Bagi mereka yang belum diterima pada gelombang pertama masih mempunyai kesempatan untuk mendaftar ke sekolah negeri yang sama di gelombang dua.
Kepala Kantor Cabang Dinas (KCD) Wilayah XI Dinas Pendidikan Jawa Barat, Asep Sudarsono menyebut bahwa di gelombang pertama pihaknya membuka penerimaan siswa dari beberapa jalur. Jalur tersebut adalah afirmasi, prestasi, perpindahan, hingga anak guru.
Baca Juga:Tes Masif Pelaku Perjalanan untuk Cegah Kasus Impor di StasiunManfaat Pelukan Usai Aktivitas Seks
“Hanya menerima 50 persen dari daya tampung maksimal setiap sekolah. Para siswa yang tak lulus di gelombang pertama, bisa kembali mendaftar pada gelombang kedua. Kemarin kan dibuka tanggal 12 sampai 18 Juni dan baru kemarin diumumkan. Pekan depan kami akan buka pendaftaran lagi,” sebut Asep, Selasa (23/6/2020).
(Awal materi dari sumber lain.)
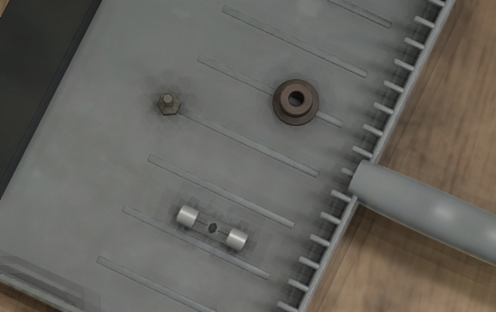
Pendaftaran gelombang kedua sendiri, dikatakan Asep akan mulai buka 25 Juni 2020 sampai 1 Juli 2020.
“Pada gelombang kedua, kita akan menggunakan sistem zonasi yang jumlahnya sebanyak 50 persen dari sisa daya tampung,” katanya.
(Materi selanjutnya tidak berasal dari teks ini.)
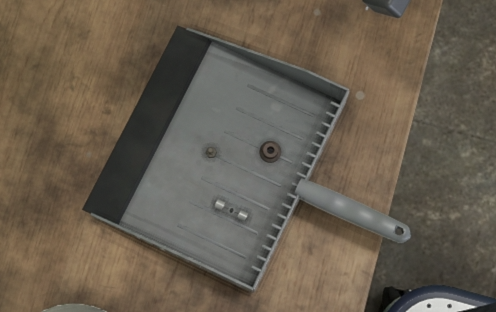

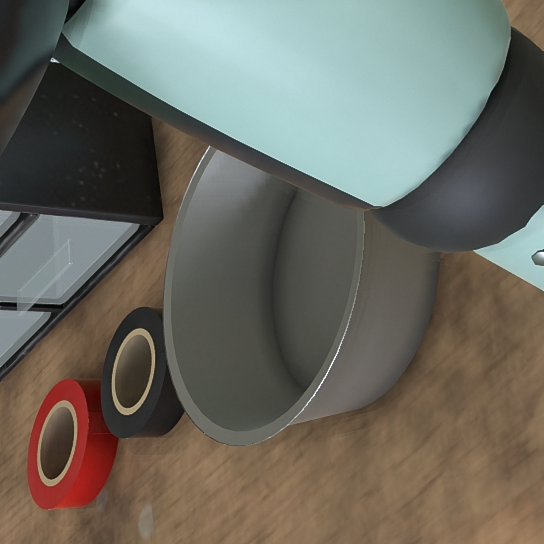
Untuk penerimaan peserta didik baru di Kabupaten Garut, dijelaskan Asep, dilakukan dengan dua cara, yaitu secara online dan offline. Kedua cara itu sendiri dilakukan karena belum semua orang tua siswa mengerti dalam penggunaan sistem online.
“Penggunaan sistem online hanya efektif di perkotaan dan sebagai cara mengurangi kerumunan di tengah pandemi Covid-19. Sistem PPDB tahun ini dibuat dengan maksud agar anak tak usah datang ke sekolah yang dituju. Mereka juga bisa ikut daftar di SMP asal. Tapi tak semua sekolah punya sarana untuk itu. Makanya kami tetap menerima offline,” katanya.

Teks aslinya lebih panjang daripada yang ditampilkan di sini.